Signs of a strong start to the holiday shopping season and a better-than-expected report on U.S. manufacturing growth drove stocks solidly higher Monday, lifting the broader market to its highest level in about 18 months.
Stocks advanced at Monday’s open amid indications that the all-important holiday shopping season got off to a fast start over the Thanksgiving weekend, traditionally one of the year’s busiest shopping periods.
The National Retail Federation, an industry trade group, said a survey found nearly three-quarters of U.S. consumers went shopping last weekend and projected a 5.7 percent increase in holiday sales this year over last.
Separately, Dow component Wal-Mart said sales at its U.S. stores hit a record on the Friday after Thanksgiving, rising 6.3 percent from the same period in 2002 and hitting a single-day record of 1.52 billion.
But some analysts questioned the strength of Wal-Mart’s data, saying the growth rate was slower than during the same period in 2002 and noting that square-footage at the firm’s stores has grown over the past year.
Shares of Wal-Mart, often considered a proxy for all retailers, fell 2.1 percent to $54.50 in Monday’s session. Larry Wachtel, market analyst at Prudential Securities, said Wall Street had overly high expectations for the holiday season and investors were grabbing profits after a solid advance in retail stocks so far this year.
Stocks added to their early gains about 30 minutes into the trading session after the Institute for Supply Management (ISM) said its index of U.S. manufacturing sector activity rose to a 20-year high of 62.8 in November (a number above 50 indicates expansion).
Separately, the government said U.S. construction spending rose a hefty 0.9 percent in October.
The data impressed economists. “Businesses are increasingly convinced this recovery can be sustained, and it won’t just be a flash in the pan,” said Richard DeKaser, chief economist at National City.
The Dow Jones industrial average climbed steadily throughout the day. It dipped briefly mid-session, but closed at its high for the day and at its highest level in 18 months, up 116.59 points, or 1.2 percent, at 9,899.05.
The Standard & Poor’s 500-stock index, a broad market gauge, finished the day up 11.92 points, or 1.1 percent, at 1,070.12 and at its highest closing level since May 28, 2002. The Nasdaq Composite index, which tracks the technology sector, finished the day up 29.56 points, or 1.5 percent, at 1,989.82 — a 22-month high.
The market’s advance was broad-based, but trading volume was light. “It’s another light-volume levitation day, but it’s certainly doing a good job,” said Arthur Cashin, head of floor trading at UBS Financial Services, on CNBC.
Boeing CEO Phil Condit resigns
Shares of aerospace and defense giant Boeing, a Dow 30 member, fell 1 percent to $38.02 following news earlier in the day that Phil Condit, the firm’s chairman and chief executive, has resigned. The news had little effect on the overall market.

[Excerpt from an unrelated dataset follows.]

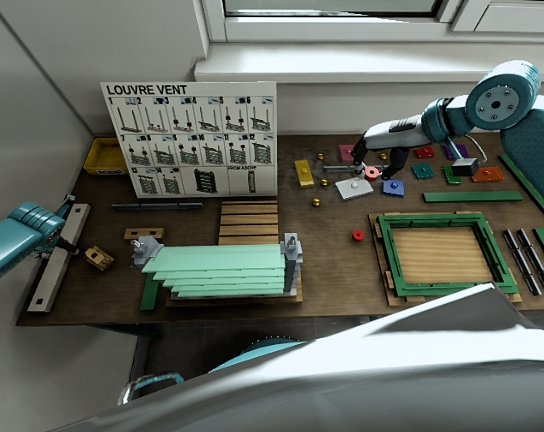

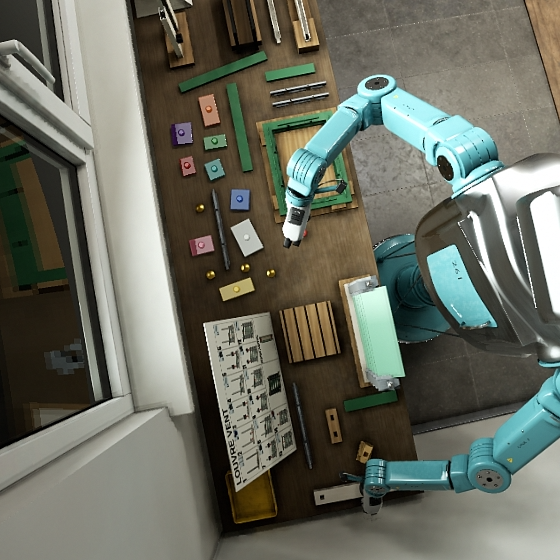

According to a Boeing statement, Condit’s resignation was accepted after the firm’s board decided “a new structure for the leadership of the company” was needed. Harry Stonecipher took over as president and CEO, effective immediately.
Condit’s resignation coincided with news that Qantas Airways, Australia’s biggest airline and a key Boeing customer, plans to buy 23 new planes worth about $1.15 billion from Boeing rival Airbus for a new low-cost carrier, Jetstar, which will launch in May.
More tales of executive troubles came from Walt Disney, another Dow component and one of the nation’s largest media giants.
Disney vice chairman Roy E. Disney stepped down from the firm’s board of directors and called on chairman and chief executive Michael Eisner to resign. Later Monday anther board member, Stanley P. Gold, resigned his post and echoed calls for Eisner’s departure.
DuPont, also a Dow component, saw its share price rise 3 percent to $42.70 after reporting plans to cut annual costs by $900 million by 2005, partly through job cuts, and aims to increase revenue by 6 percent as the chemicals maker grapples with high raw material costs and the impending sale of a unit.
Semiconductor stocks also helped lift the stock market, with the Philadelphia Stock Exchange’s semiconductor index rising modestly after an industry survey showed October global sales of semiconductors showed their strongest month-on-month growth since March 2002.
Hartford to buy CNA group unit
Insurance company CNA Financial said before Monday’s open that it has agreed to sell its group benefits business to Hartford Financial Services Group for about $500 million.
A rise in overseas markets also buoyed Wall Street.
European market averages ended higher after news reports said the United States is ready to climb down on steel tariffs, lifting Europe’s “old economy” stocks. And oil prices fell on news that the OPEC oil ministers expect to hold production quotas steady at Thursday’s ministerial meeting.
Earlier, Japan’s benchmark Nikkei 225-share index closed at a three-week high, up 3 percent, reacting positively to signs that the government is finally intent on sorting out the nation’s banking problems.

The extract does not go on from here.